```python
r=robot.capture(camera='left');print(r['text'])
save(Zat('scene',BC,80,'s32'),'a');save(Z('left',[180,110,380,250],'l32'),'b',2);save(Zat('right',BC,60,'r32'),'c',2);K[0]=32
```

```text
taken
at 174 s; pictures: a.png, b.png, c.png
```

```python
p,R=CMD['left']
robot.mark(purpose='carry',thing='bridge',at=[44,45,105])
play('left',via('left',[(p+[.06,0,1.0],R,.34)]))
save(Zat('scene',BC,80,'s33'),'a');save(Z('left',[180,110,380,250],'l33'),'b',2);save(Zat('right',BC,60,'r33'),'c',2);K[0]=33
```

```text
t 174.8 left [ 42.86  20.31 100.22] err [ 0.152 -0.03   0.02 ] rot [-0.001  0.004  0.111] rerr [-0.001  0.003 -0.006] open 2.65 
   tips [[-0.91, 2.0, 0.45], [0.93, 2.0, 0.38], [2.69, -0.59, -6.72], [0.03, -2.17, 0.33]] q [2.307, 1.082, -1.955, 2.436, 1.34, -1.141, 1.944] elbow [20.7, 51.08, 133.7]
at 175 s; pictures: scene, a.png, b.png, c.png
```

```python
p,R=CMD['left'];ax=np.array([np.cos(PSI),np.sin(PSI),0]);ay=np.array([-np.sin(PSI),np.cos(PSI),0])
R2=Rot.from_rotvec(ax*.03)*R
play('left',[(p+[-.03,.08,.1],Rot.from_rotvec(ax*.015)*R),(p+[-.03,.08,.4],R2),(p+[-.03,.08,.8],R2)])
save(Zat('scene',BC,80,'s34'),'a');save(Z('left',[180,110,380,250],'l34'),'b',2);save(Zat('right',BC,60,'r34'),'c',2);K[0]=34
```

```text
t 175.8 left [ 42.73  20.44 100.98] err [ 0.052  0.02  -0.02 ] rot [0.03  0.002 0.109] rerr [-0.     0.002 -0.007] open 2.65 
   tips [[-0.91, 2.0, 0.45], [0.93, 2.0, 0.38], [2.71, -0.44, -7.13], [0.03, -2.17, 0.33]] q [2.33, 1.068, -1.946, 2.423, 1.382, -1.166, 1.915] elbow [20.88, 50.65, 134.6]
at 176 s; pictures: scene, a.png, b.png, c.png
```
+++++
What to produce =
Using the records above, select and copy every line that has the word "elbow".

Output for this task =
   tips [[-0.91, 2.0, 0.45], [0.93, 2.0, 0.38], [2.69, -0.59, -6.72], [0.03, -2.17, 0.33]] q [2.307, 1.082, -1.955, 2.436, 1.34, -1.141, 1.944] elbow [20.7, 51.08, 133.7]
   tips [[-0.91, 2.0, 0.45], [0.93, 2.0, 0.38], [2.71, -0.44, -7.13], [0.03, -2.17, 0.33]] q [2.33, 1.068, -1.946, 2.423, 1.382, -1.166, 1.915] elbow [20.88, 50.65, 134.6]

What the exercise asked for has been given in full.